The police as usual went soft on the case and the suspects initially leading to widespread protests in the area. Later, the cops were compelled to exhume the body and conduct another post-mortem. The cases of Madhukar and Naresh, who was killed in Bhongir by  his in-laws, are not the only honour killings in TS. Telangana State and Andhra Pradesh have witnessed 17 honour killings in the last two- and-a-half years. Most killings took place when the victims had an inter-caste marriage or an inter-caste relationship. Although there was a recommendation to bring a law to prevent ‘honour killings’, so far no such move has been taken up by the Centre. There is also a Supreme Court ruling which states that "stern action should be taken to curb such killings". Police still book cases under IPC Section 302 (murder) whenever honour killings happen or Section 299 (culpable homicide).

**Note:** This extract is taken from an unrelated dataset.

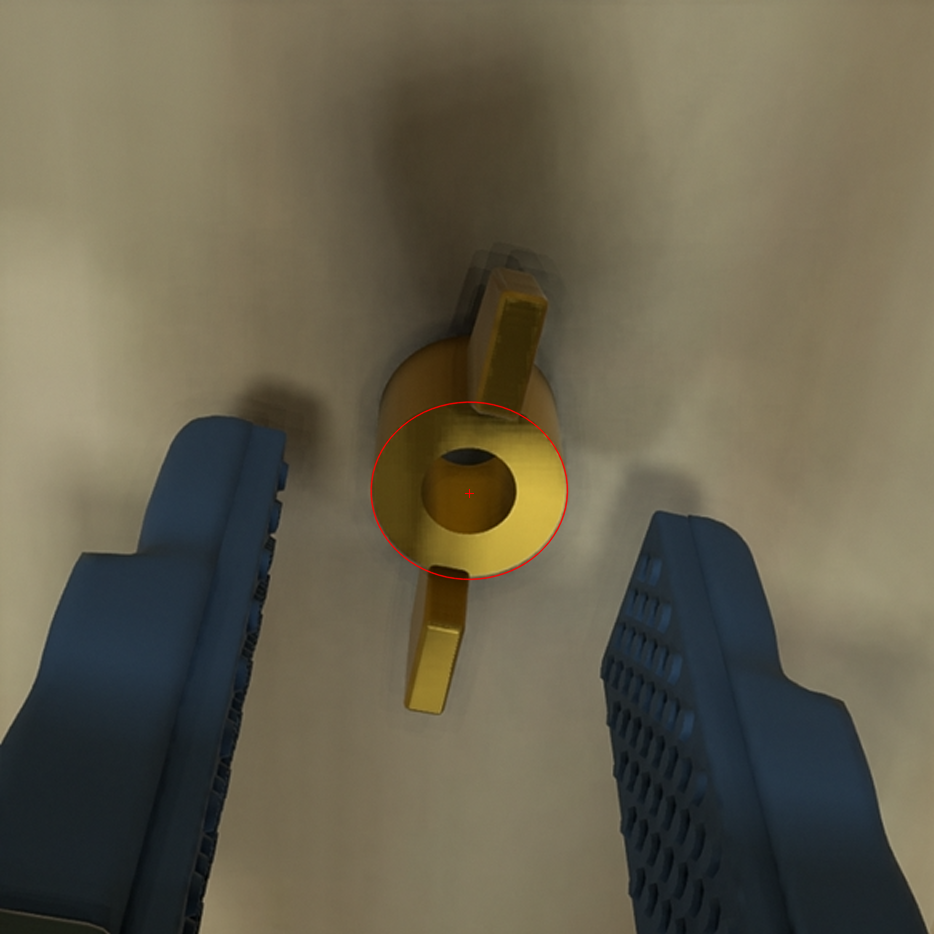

As per National Crime Records Bureau statistics, honour killings in India have grown by around 796 per cent from 2014 to 2015.  While 28 murders were reported in this category in 2014 it jumped to 251 in 2015. Gujarat, Uttar Pradesh and Madhya Pradesh recorded the highest number of such killings. Telangana and Andhra Pradesh came fourth and fifth on the chart. In a 2006 judgement on honour killings (Lata Singh vs State of UP), the Supreme Court called it "barbaric". "There is nothing honourable in such killings, and in fact they are nothing but barbaric acts of murder committed by brutal, feudal-minded persons who deserve harsh punishment," said the judgement.